Between 1975 and 1985 the group of ethnographic researchers on the use of illegal street drugs remained very small, roughly 20 people. In 1987, an initiative to slow the spread of infection by the Human Immunodeficiency Virus (HIV) among injecting drug users (IDUs) sought to establish ethnographic capabilities in interventions throughout the United States. This initiative, funded by NIDA, led to the gainful employment of more than 20 doctoral level anthropologists in cities all over the United States. Each site in the initiative was required to have an ethnographic component, which provided observational data and in-depth interviews with IDUs in order to characterize local patterns of self-injection behavior. This feature attracted already accomplished investigators from other varieties of research, as well as newcomers to drug research. None had studied illegal drug use before, but their inclusion in the effort to prevent HIV infection among IDUs brought fresh perspectives and new capabilities to the mix of anthropologists studying illegal drugs.

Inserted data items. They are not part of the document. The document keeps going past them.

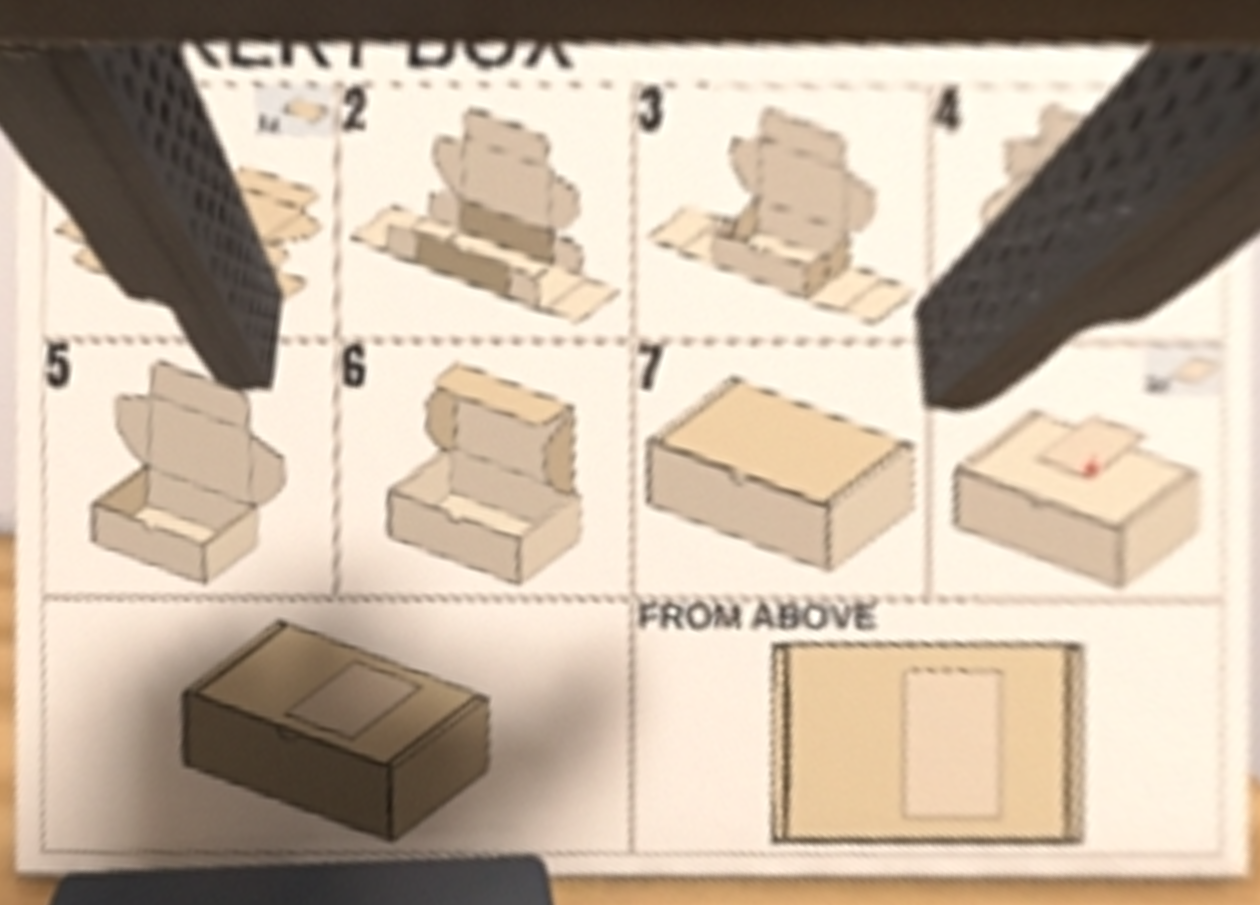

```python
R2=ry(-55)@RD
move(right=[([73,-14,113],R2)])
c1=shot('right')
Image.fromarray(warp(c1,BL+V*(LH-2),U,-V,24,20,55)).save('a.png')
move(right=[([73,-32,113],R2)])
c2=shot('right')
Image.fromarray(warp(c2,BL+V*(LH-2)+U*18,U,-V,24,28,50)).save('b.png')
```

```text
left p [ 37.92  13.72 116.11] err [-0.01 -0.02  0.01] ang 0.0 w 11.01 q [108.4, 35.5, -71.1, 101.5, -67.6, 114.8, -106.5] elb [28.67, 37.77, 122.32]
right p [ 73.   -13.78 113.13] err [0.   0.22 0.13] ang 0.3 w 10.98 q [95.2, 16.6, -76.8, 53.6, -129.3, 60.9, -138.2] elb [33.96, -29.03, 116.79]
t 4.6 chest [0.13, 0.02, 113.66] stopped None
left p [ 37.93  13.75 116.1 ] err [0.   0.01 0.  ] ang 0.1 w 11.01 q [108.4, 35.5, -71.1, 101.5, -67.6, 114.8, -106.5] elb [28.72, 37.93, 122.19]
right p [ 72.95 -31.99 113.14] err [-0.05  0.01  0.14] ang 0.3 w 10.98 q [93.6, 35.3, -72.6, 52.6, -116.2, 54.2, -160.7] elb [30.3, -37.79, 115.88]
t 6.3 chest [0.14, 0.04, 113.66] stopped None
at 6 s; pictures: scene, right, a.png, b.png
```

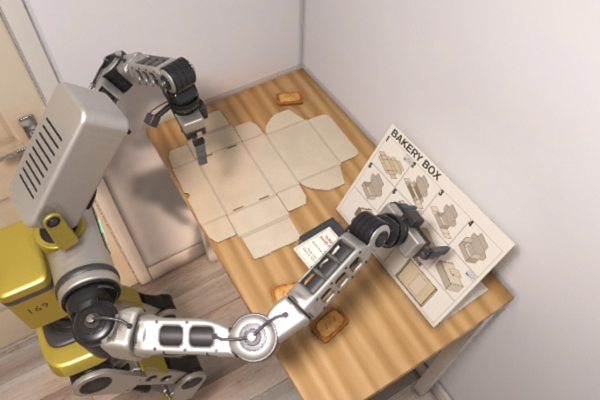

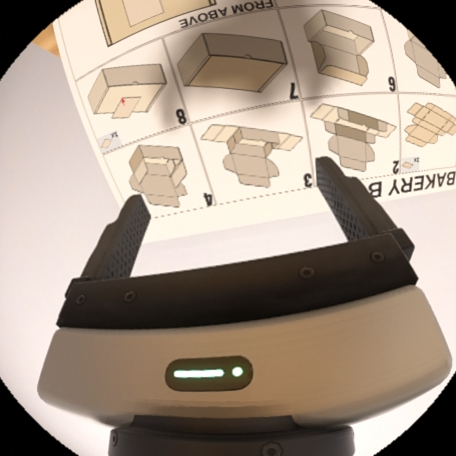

Among the senior anthropologists involved in this new endeavor were Robert Trotter and Merrill Singer. Among the newcomers were Stephen Koester, Robert Carlson, and Claire Sterk. All eventually distinguished themselves with significant contributions to the study of street-based drug use. Trotter and colleagues focused on networks of informal social relations among IDUs
(cf. Trotter, Bowen, & Potter, 1995). Singer wove his studies of IDUs in Hartford into his well-known critical perspective (Baer, Singer, & Johnson, 1986; Singer, Baer, & Susser, 1999) in medical anthropology. Koester (1994), taking a cue from observational studies by Page (Page, 1990; Page, Chitwood, Smith, Kane, & McBride, 1990; Page, Smith, & Kane, 1990) used direct observation to explain the aversion of IDUs to carrying their own syringes. Carlson (Carlson, Wang, Siegal, Falck, & Guo, 1994) elaborated a sampling scheme for studying communities with drug-related HIV contagion. He also provided a fully contextualized perspective on injecting drug use in the United States (Carlson, 1996). Sterk (1999) thoroughly characterized the status of women who become involved in intensive drug use and the sex trade.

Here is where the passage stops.